September 8, 2015 By Elsevier

Injection drug users have a higher risk of needing another operation or dying following the procedure. Injection drug users who undergo surgery for infective endocarditis (IE) have a significantly higher risk of reoperation or death between three and six months after surgery compared to patients who develop endocarditis who are not IV drug abusers, according to an article in the September 2015 issue of the Annals of Thoracic Surgery.

IE is an infection caused by bacteria that enter the bloodstream and get into the heart lining, a heart valve, or a blood vessel. Previously, the main risk factor for IE was rheumatic heart disease but recent research has shown that other risk factors have gained prominence, including injection drug use (IDU), prosthetic valve infection, degenerative valvular disease, and hemodialysis.

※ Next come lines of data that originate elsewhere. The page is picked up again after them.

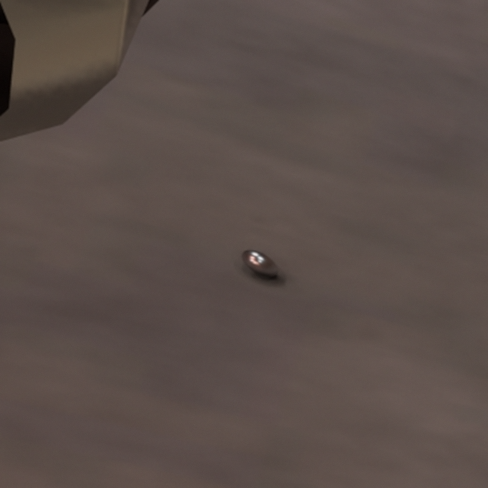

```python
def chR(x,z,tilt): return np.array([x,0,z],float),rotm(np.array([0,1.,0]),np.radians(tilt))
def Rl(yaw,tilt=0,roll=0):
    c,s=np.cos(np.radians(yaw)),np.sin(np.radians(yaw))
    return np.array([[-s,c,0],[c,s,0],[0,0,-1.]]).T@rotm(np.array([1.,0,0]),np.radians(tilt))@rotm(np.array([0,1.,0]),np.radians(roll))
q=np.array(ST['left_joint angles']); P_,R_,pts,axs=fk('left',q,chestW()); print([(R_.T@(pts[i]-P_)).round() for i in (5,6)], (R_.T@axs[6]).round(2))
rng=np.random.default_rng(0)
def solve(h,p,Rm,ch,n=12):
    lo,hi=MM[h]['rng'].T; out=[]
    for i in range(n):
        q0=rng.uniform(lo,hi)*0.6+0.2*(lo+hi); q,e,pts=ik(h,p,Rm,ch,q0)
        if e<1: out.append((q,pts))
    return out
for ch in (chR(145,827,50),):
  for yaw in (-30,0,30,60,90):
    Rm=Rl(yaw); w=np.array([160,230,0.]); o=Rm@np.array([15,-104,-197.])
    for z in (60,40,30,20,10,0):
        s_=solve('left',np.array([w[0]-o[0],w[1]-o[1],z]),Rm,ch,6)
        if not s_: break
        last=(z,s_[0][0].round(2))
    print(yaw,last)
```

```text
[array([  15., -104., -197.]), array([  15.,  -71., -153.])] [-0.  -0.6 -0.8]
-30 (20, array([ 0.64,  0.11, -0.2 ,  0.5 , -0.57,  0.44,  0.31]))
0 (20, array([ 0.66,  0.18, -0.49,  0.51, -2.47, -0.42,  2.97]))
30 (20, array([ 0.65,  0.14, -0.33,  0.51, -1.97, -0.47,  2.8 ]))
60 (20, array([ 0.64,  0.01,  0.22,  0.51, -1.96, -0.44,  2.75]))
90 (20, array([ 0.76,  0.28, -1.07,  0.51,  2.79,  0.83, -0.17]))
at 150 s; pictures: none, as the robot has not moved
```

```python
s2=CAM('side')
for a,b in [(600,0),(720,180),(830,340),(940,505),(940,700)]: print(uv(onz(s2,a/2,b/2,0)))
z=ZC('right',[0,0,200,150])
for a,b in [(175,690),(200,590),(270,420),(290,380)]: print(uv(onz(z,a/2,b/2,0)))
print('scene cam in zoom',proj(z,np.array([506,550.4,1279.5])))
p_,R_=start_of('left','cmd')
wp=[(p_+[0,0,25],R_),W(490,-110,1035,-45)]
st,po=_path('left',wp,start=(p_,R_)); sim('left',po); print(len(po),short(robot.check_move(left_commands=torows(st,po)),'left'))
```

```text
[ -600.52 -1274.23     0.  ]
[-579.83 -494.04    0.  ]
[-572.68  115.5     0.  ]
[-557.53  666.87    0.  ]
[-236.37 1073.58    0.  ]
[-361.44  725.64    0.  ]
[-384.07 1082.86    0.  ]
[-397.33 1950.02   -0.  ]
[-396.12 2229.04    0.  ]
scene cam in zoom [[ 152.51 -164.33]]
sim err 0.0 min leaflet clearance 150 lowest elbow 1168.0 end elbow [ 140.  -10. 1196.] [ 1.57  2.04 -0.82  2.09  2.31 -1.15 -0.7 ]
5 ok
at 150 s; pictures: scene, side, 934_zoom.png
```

“Injection drug use is a growing public health problem, especially among young adults between 20 and 35 years of age,” said Nabin K. Shrestha, MD, MPH, from the Cleveland Clinic, who led the study. “Injecting drugs into the bloodstream carries with it the potential for inadvertently introducing microorganisms into the bloodstream, which can settle on heart valves and cause IE.”

Dr. Shrestha and colleagues identified 536 patients who underwent surgery for IE at Cleveland Clinic between July 2007 and July 2012. Of those, 41 (8 percent) were active injection drug abusers.

They found that between three and six months after surgery, injection drug abusers had 10 times the risk of death or reoperation for IE than the patients who did not inject drugs. Before three months and after six months, however, all patients appeared to have similar risk for death or reoperation.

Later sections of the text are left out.